By Sam Watters
December 26, 2009
How to Spend It magazine, published by London's Financial Times, recommends traveling across India by private jet, powder skiing in wintry Japan and collecting priceless art. Donations to boutique charities are OK, but investing billions to benefit the public now in need is not on the list of 2010 spending tips.
Private gain and community good were not always mutually exclusive.
Here in L.A. a century ago, two pioneer bankers increased their wealth and built the city as it reached for national prominence.
In 1859, Isaias Hellman and his brother Herman immigrated to California from Bavaria. Profiting from gold-rush spoils, rising industrialism and laissez-faire economics, they shrewdly assembled the powerful Farmers & Merchants National Bank, with Isaias as president and Herman as vice president.
The prosperity of the Hellman bank, like other American businesses, came with a price. Private wealth grew in unregulated, polluted cities with open sewers and soot from coal-burning factories. Shoddy buildings and two-room flats were crowded along unpaved streets littered with garbage and animal carcasses. Streetcar accidents plagued daily commutes.

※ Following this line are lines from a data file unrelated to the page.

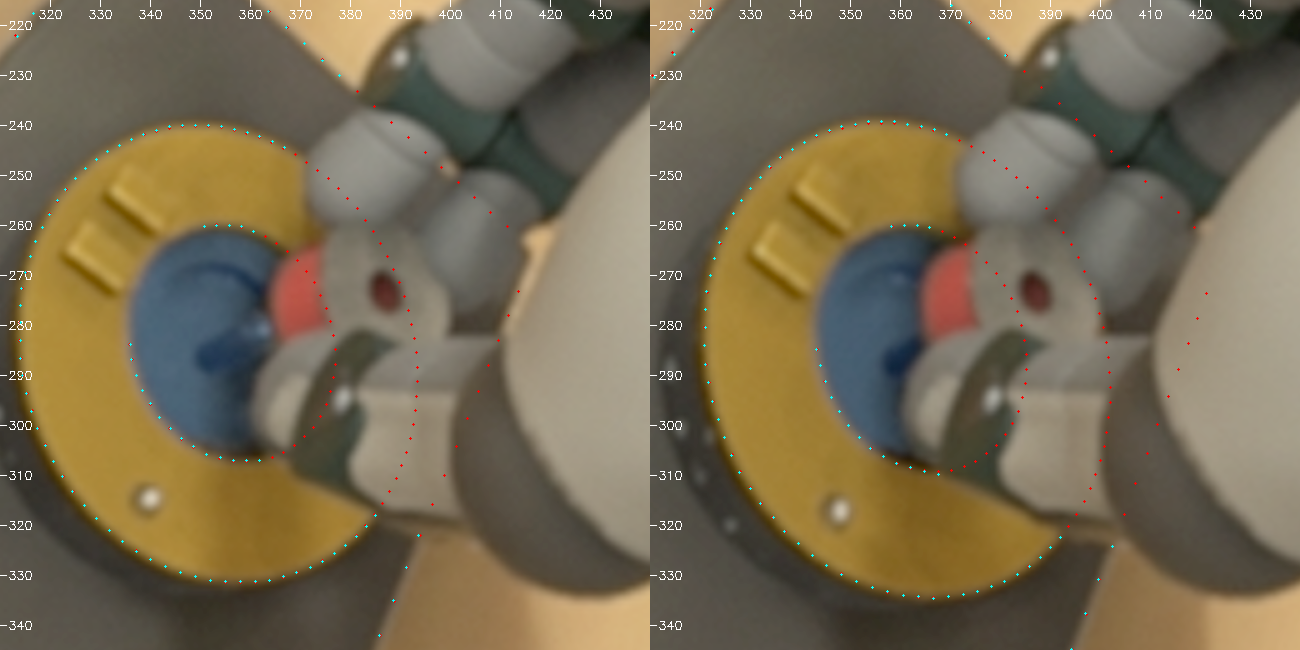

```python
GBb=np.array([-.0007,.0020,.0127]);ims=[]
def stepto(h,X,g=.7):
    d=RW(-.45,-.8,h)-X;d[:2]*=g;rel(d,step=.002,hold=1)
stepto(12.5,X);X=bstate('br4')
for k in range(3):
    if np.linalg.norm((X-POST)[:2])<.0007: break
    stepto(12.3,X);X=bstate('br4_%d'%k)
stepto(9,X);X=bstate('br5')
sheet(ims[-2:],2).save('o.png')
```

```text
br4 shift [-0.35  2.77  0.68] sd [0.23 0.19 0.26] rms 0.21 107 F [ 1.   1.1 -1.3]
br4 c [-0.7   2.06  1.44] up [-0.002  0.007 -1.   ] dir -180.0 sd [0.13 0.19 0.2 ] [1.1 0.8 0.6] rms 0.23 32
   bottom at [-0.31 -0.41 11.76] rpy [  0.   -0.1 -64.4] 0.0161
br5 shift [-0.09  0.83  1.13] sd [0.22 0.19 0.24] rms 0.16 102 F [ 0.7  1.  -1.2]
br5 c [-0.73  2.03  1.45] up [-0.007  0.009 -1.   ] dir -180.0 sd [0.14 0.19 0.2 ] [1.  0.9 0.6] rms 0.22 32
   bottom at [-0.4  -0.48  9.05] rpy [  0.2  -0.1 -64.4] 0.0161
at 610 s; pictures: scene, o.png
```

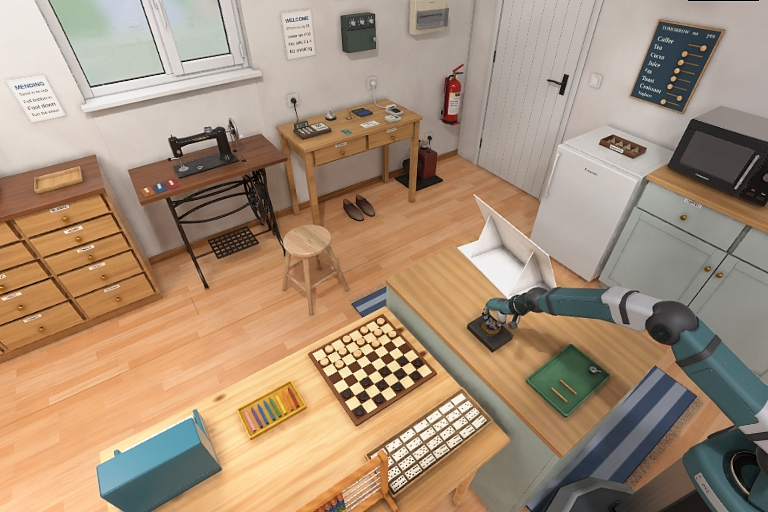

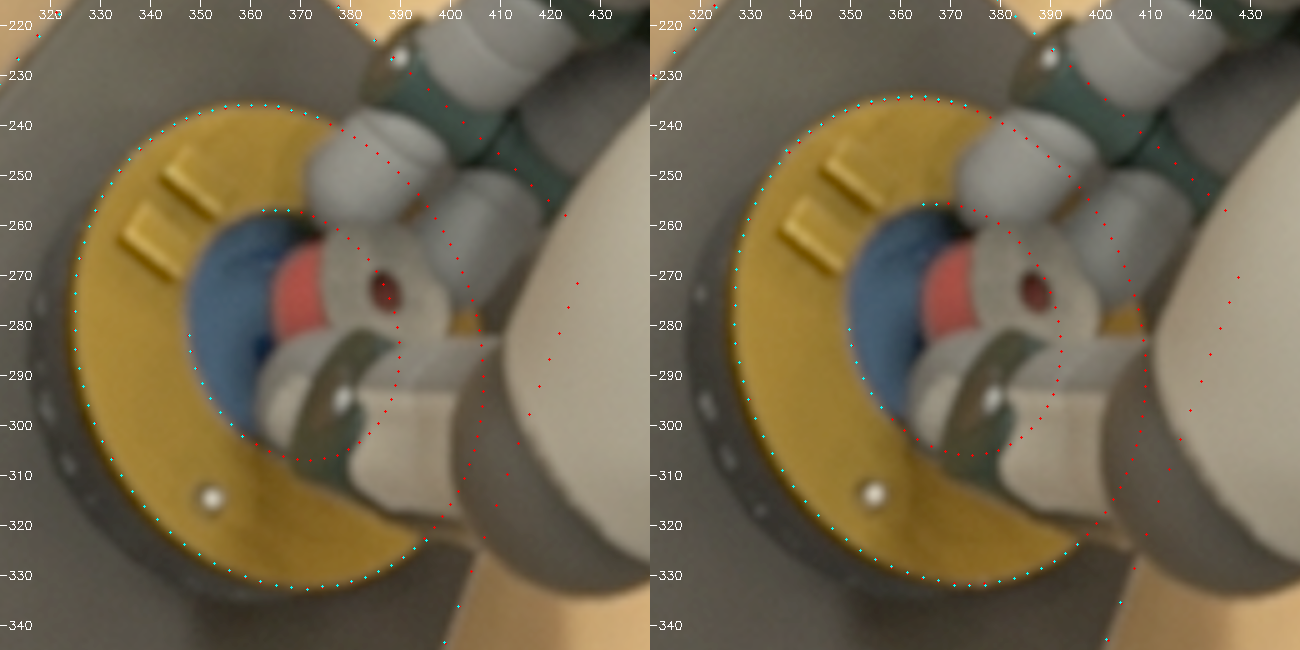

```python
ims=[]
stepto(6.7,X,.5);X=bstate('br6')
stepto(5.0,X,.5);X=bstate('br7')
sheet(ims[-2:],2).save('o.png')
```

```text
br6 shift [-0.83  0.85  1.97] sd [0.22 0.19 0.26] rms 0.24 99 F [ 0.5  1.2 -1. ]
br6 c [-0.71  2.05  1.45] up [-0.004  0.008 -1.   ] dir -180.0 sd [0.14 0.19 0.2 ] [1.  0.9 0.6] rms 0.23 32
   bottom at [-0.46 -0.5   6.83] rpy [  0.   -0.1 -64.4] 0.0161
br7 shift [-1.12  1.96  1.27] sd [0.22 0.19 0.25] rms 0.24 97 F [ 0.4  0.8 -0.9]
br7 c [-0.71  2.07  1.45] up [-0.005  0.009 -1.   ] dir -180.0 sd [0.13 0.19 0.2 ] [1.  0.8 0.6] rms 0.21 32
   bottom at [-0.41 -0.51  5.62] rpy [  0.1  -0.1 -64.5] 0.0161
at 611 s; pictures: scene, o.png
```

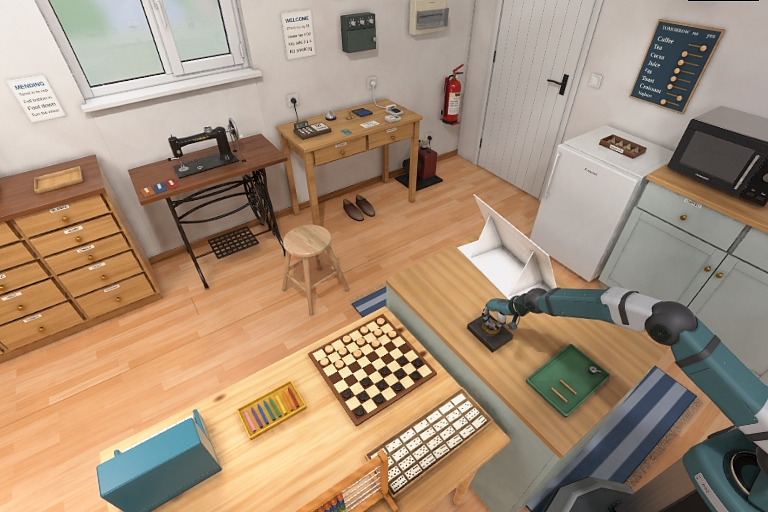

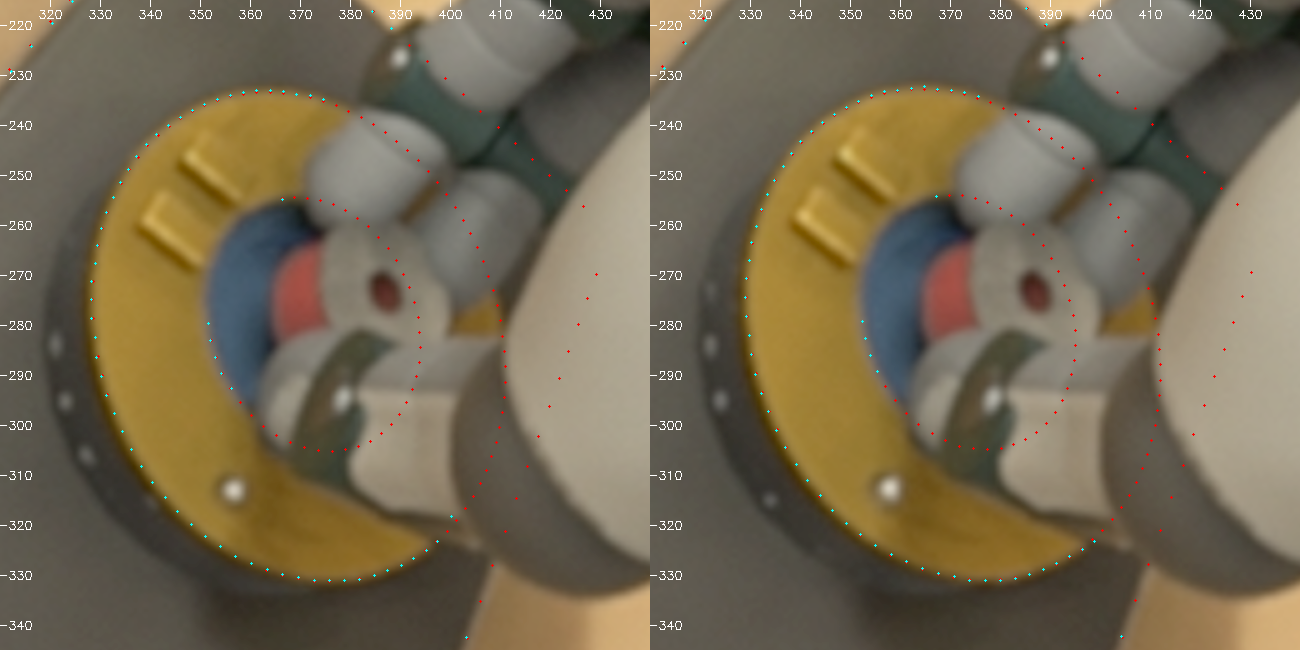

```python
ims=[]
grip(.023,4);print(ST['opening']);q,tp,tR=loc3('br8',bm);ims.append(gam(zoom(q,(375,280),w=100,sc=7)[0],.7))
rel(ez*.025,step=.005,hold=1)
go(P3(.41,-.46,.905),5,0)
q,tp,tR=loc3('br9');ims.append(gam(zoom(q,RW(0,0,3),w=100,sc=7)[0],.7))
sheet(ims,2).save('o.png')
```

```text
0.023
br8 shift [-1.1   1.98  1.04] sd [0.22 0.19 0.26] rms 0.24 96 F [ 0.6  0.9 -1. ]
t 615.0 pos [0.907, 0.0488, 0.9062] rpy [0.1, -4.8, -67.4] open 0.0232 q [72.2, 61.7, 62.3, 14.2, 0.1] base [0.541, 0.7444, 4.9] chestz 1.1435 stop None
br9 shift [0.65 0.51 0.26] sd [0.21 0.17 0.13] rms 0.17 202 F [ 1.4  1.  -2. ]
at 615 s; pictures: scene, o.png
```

In grimy Chicago, a model of urban depravity, nation boosters opened an exposition in 1893 to promote American products and technology. More than 27 million men and women, the equivalent of nearly half of the U.S. population, toured display halls designed in a white, classical style that associated new America with the ancient democracies, Greece and Rome. This architectural Parnassus fired up citizens from Pennsylvania to California to improve their towns with buildings by architects recently trained in antiquity's traditions. In Los Angeles, where social reform was taking root, the Hellmans embraced the national spirit when they razed their early homes.
As family biographer Frances Dinkelspiel recounts, the Hellmans saved money and raised their children modestly. Isaias and his wife, Esther, lived in an 1877 villa at Main and 4th streets. Herman and Ida Hellman lived nearby, at Spring and 4th streets. At first, the houses were quiet retreats outside the city center, but by 1900 downtown had caught up with the neighborhood.
In 1903, Herman committed to Southland growth and built a luxury office block on the site of his one-story cottage. He hired St. Louis architect Alfred Rosenheim, an MIT graduate, and ordered the best. Rosenheim came to Los Angeles and designed the Herman W. Hellman building using new steel construction, stained glass and marble.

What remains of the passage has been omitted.